季刊「生命誌」121号を出版しました。カードをお申し込みの方は、そろそろお手元に届き始めている頃でしょうか。ここ数年、季刊誌では生きものが表紙を飾ることが多かったのですが、今回の「顔」はちょっと違います。ぜひご覧ください!

今号で私は、分身ロボット研究者の吉藤オリィさんと中村桂子名誉館長の対談の収録に同行しました。内容はぜひ記事をご覧いただきたいのですが、二人の語り合いの中で「今をどう生きるか」という話題があり、中村名誉館長による「AIは過去から予測した未来を見せるけれど、そこに今はない。」という言葉が印象に残りました。AIのやり方はともかく、私たちが過去や未来にこだわるのは、少なからず後悔や不安に常に苛まれているということなのかもしれません。それらを抜きにした「今」に集中することって、まさに生きものらしい生き方の本質を問われているではないかと感じたのです。

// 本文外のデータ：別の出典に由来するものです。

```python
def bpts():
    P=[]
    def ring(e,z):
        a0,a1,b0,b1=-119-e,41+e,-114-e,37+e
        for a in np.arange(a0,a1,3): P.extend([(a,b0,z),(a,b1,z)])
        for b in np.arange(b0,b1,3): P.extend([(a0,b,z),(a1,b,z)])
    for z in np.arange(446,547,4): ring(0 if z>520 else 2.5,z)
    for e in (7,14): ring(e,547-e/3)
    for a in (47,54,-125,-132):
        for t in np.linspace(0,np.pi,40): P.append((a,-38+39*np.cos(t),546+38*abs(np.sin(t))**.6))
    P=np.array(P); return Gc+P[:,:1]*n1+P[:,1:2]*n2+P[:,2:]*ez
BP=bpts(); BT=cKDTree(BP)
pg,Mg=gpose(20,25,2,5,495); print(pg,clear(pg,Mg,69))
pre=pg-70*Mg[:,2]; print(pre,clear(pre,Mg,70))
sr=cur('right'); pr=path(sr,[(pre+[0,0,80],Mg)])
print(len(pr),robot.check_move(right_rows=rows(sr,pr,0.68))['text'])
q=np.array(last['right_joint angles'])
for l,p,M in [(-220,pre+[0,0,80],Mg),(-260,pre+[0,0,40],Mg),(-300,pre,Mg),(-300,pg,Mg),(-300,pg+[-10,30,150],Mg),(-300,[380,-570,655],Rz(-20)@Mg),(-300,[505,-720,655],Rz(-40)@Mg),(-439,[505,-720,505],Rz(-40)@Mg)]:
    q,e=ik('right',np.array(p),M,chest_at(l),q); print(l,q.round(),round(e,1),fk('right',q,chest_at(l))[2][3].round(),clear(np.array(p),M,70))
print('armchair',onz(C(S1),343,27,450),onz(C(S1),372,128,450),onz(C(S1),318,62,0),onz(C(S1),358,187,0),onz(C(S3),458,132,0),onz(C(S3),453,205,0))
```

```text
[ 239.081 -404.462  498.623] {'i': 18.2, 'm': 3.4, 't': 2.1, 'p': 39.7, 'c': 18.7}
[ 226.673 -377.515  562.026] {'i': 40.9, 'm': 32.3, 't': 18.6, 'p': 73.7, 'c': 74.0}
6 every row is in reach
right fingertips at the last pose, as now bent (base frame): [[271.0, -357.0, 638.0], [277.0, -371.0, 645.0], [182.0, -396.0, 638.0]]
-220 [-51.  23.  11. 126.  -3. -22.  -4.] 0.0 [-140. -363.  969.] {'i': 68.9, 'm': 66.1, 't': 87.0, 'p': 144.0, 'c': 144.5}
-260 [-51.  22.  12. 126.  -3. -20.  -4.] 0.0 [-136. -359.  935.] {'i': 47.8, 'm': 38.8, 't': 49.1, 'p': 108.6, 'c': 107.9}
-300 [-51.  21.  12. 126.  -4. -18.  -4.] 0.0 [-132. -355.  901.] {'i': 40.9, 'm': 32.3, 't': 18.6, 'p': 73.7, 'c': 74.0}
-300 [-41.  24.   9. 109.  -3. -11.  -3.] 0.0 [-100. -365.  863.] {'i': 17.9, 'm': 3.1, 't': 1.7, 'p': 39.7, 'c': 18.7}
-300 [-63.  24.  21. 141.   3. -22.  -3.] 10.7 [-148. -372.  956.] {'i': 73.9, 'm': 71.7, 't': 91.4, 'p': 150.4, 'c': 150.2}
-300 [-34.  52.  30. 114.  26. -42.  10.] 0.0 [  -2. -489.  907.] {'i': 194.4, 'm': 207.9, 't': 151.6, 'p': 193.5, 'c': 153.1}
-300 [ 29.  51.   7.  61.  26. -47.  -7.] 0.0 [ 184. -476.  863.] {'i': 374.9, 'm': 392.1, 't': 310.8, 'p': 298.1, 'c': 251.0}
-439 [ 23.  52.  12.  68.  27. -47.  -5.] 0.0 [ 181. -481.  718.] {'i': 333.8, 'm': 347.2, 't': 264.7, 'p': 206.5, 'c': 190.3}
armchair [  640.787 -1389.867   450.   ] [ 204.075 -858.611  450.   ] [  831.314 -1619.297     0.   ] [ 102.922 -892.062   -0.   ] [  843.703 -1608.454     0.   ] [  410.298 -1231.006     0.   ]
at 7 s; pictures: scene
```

私にとって、過去も未来も忘れさせてくれるのは、「もう他には何もいらない」と思える瞬間です。美味しいものをいただく時や、家族・友人と平穏に過ごす時間などは満ち足りていて素晴らしいのですが、私にとっての「他に何もいらない」はもっと欲張りで、大袈裟ながら「真理をつかまえた!」と感じる瞬間です。これが、私が科学に惹きつけられる理由なのだと思います。私が科学を表現するのは、知識ではなく、理屈でもなく、それらを抜きにした圧倒的な存在と出会うためです。偏った見方であることを承知で言えば、複雑で理解が難しいものほど真実に近いと感じます。最も身近でよくわからないのは、やはり生物であり人であり、知れば知るほど個性ばかりで常識も一般論も通用せず、ただ分かったことをそうだと受け止めるしかないのだという思いが強まります(そのため、生きものの研究を伝える表現は、毎回ほんとうに悩みます!)。

最近出会った、強烈に「今」を叩きつけてくれた存在は、吉藤オリィさんとギンリョウソウでした。ギンリョウソウは、山に詳しい平川スタッフ(前回の表現スタッフ日記参照)に出てきそうな場所を教えてもらい、京都の山中のある場所でやっと見つけることができました。ツツジの仲間ですが、進化の過程で光合成をやめ、菌類に寄生して生きるようになった「菌従属栄養植物」です(こちらの記事もご参照ください)。人でも生物でも、その背後にある固有の時間を少しでも知っていることで、生身に相対したときの衝撃(感動)は何倍にも大きくなります。結局、知識も理屈も超えた存在に出会うためには、知識も理屈も摂取し続ける必要があるようです。求め続けても滅多に訪れることのない、この「今」が欲しくて、私は表現をしているのだと感じました。